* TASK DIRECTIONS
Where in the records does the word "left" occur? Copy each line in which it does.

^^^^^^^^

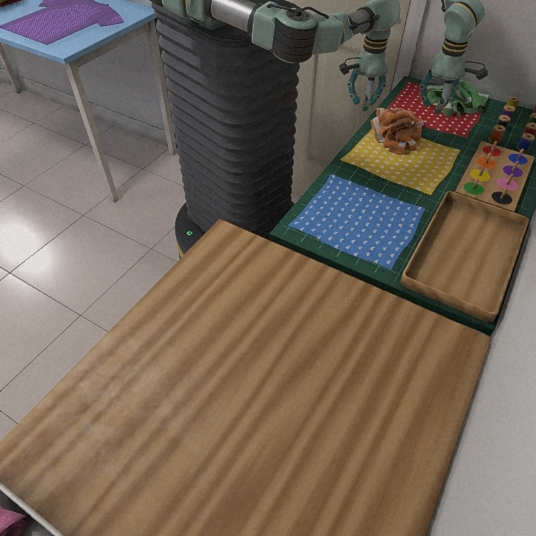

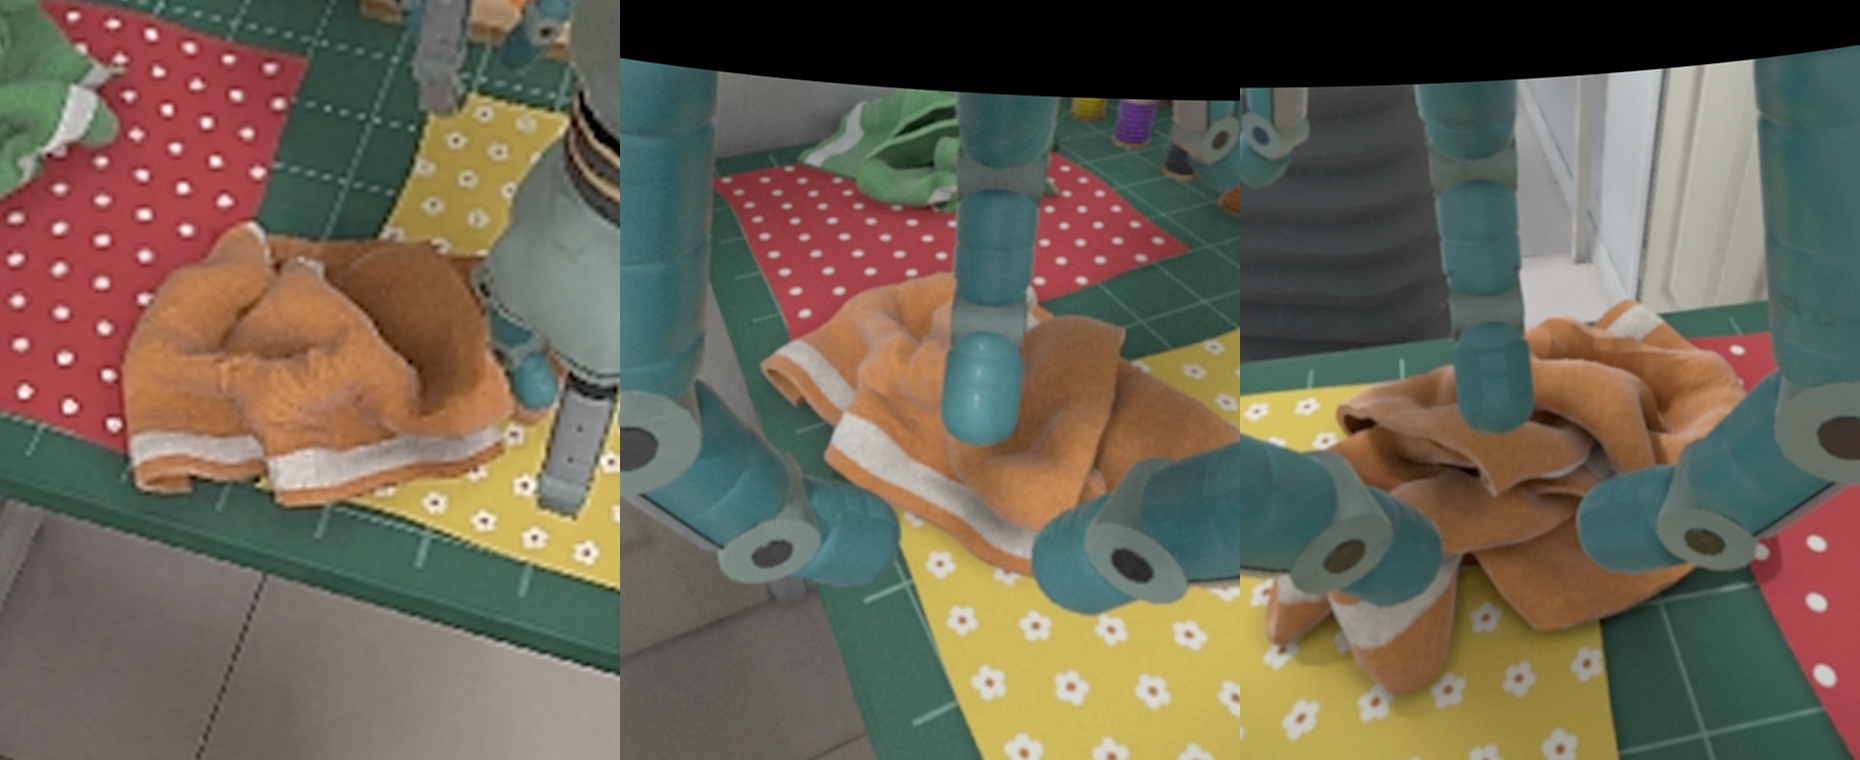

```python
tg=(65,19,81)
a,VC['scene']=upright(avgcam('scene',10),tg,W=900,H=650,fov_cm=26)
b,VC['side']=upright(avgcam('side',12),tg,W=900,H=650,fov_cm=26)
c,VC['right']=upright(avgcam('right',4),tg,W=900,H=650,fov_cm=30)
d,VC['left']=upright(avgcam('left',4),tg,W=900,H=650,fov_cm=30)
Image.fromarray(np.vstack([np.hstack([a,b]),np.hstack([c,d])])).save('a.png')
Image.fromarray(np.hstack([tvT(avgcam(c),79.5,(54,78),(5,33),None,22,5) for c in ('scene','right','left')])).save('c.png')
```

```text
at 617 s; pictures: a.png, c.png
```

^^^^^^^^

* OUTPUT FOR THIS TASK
d,VC['left']=upright(avgcam('left',4),tg,W=900,H=650,fov_cm=30)
Image.fromarray(np.hstack([tvT(avgcam(c),79.5,(54,78),(5,33),None,22,5) for c in ('scene','right','left')])).save('c.png')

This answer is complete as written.